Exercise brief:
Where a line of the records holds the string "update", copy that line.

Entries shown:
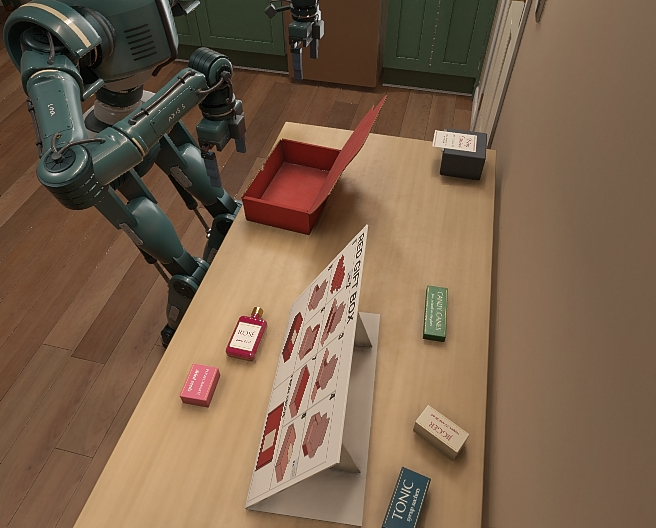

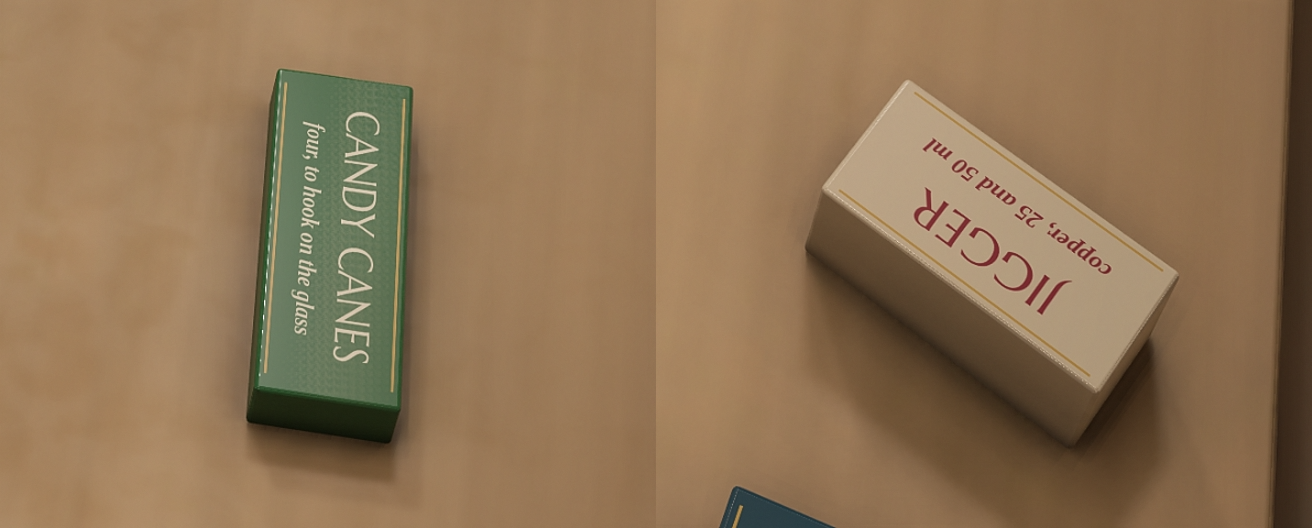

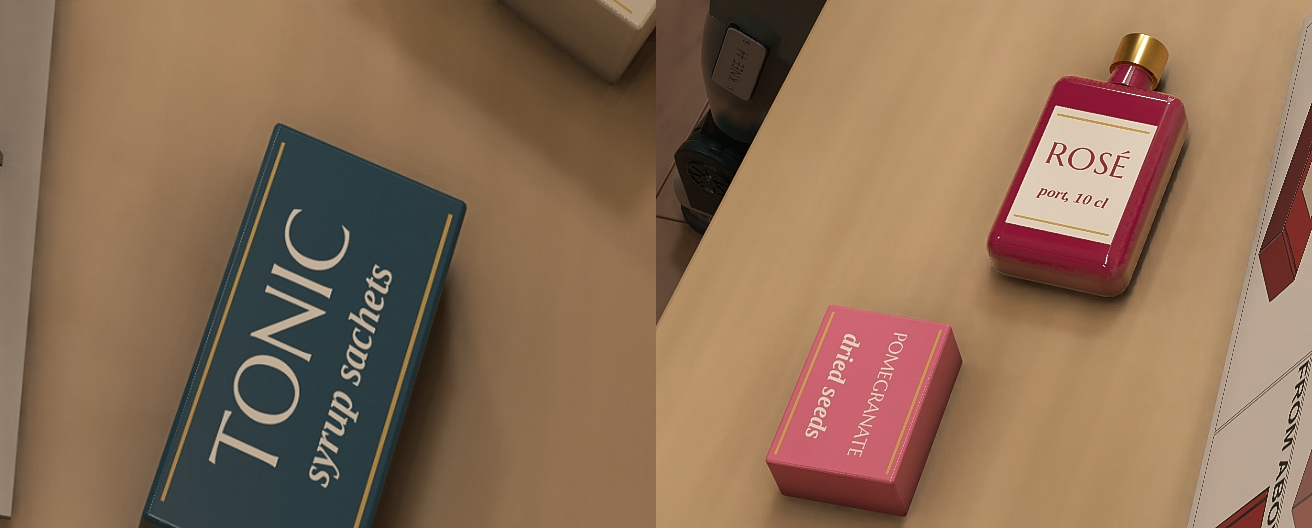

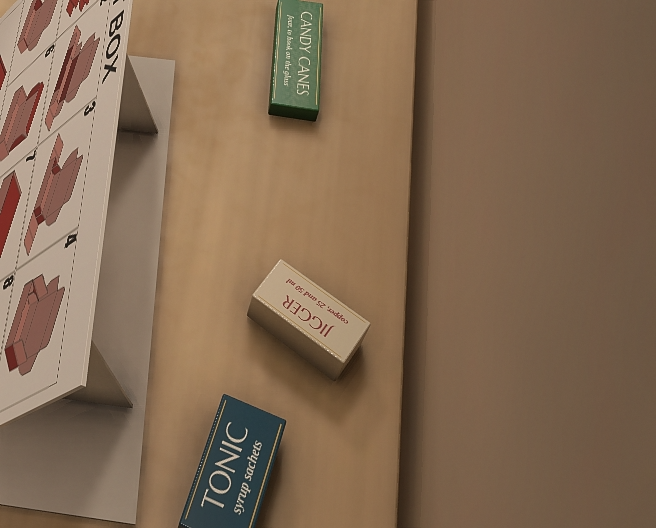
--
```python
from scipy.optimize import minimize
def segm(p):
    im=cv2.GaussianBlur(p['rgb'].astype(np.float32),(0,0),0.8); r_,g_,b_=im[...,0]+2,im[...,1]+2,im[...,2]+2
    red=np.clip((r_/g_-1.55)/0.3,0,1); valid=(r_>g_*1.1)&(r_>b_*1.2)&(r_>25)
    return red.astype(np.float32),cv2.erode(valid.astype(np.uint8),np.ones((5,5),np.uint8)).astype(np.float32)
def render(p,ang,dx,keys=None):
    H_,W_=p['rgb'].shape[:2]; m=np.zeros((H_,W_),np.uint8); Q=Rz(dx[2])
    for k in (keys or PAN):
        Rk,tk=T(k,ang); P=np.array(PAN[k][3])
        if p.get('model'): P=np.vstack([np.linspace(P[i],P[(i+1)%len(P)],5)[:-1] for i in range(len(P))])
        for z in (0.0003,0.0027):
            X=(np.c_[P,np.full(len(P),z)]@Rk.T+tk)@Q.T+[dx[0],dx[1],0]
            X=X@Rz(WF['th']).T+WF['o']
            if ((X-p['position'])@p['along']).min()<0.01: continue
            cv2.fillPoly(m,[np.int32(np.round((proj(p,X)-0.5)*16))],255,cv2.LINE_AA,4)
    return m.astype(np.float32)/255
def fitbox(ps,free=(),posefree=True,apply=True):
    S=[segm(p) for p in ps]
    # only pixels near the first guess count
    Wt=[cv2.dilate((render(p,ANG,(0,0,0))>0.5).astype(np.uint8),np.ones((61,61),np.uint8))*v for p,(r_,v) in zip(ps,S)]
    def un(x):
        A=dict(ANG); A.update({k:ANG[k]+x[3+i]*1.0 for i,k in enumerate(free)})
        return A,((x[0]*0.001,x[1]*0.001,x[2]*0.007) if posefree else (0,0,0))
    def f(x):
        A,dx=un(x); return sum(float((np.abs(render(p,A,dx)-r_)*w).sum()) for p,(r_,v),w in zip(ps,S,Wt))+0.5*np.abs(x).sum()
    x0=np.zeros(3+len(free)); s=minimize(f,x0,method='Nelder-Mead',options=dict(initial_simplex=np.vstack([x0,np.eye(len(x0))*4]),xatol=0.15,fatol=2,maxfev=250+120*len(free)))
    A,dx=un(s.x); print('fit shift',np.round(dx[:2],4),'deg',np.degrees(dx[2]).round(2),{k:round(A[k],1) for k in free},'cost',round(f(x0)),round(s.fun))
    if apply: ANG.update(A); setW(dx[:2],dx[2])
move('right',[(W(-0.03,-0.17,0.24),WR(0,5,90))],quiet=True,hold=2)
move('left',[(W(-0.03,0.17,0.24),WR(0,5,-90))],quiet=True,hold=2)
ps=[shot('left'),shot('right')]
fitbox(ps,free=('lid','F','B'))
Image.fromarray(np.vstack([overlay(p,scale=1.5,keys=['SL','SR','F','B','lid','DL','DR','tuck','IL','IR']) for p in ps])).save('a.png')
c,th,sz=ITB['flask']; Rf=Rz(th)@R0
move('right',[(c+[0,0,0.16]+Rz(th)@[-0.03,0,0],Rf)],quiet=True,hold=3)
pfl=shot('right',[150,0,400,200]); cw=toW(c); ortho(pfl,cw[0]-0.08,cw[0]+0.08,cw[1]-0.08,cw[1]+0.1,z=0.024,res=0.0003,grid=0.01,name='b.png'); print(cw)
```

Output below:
        A=dict(ANG); A.update({k:ANG[k]+x[3+i]*1.0 for i,k in enumerate(free)})
    if apply: ANG.update(A); setW(dx[:2],dx[2])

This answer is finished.